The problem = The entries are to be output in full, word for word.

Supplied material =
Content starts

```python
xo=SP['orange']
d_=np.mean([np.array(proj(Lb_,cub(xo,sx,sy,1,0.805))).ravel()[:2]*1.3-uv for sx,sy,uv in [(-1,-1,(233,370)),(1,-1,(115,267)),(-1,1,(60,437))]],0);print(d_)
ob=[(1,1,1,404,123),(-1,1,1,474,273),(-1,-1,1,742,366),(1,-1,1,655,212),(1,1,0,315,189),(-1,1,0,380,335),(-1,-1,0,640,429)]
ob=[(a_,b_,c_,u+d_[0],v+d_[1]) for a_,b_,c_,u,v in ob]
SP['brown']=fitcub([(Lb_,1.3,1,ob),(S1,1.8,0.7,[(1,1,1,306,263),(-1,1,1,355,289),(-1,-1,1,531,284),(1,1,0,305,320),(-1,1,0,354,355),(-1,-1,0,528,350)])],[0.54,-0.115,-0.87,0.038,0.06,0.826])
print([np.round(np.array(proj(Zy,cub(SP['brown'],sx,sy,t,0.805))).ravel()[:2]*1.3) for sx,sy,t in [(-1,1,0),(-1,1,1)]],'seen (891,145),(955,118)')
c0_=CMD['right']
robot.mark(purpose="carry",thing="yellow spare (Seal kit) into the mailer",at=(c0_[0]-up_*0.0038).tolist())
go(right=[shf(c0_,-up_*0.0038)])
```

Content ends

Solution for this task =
```python
xo=SP['orange']
d_=np.mean([np.array(proj(Lb_,cub(xo,sx,sy,1,0.805))).ravel()[:2]*1.3-uv for sx,sy,uv in [(-1,-1,(233,370)),(1,-1,(115,267)),(-1,1,(60,437))]],0);print(d_)
ob=[(1,1,1,404,123),(-1,1,1,474,273),(-1,-1,1,742,366),(1,-1,1,655,212),(1,1,0,315,189),(-1,1,0,380,335),(-1,-1,0,640,429)]
ob=[(a_,b_,c_,u+d_[0],v+d_[1]) for a_,b_,c_,u,v in ob]
SP['brown']=fitcub([(Lb_,1.3,1,ob),(S1,1.8,0.7,[(1,1,1,306,263),(-1,1,1,355,289),(-1,-1,1,531,284),(1,1,0,305,320),(-1,1,0,354,355),(-1,-1,0,528,350)])],[0.54,-0.115,-0.87,0.038,0.06,0.826])
print([np.round(np.array(proj(Zy,cub(SP['brown'],sx,sy,t,0.805))).ravel()[:2]*1.3) for sx,sy,t in [(-1,1,0),(-1,1,1)]],'seen (891,145),(955,118)')
c0_=CMD['right']
robot.mark(purpose="carry",thing="yellow spare (Seal kit) into the mailer",at=(c0_[0]-up_*0.0038).tolist())
go(right=[shf(c0_,-up_*0.0038)])
```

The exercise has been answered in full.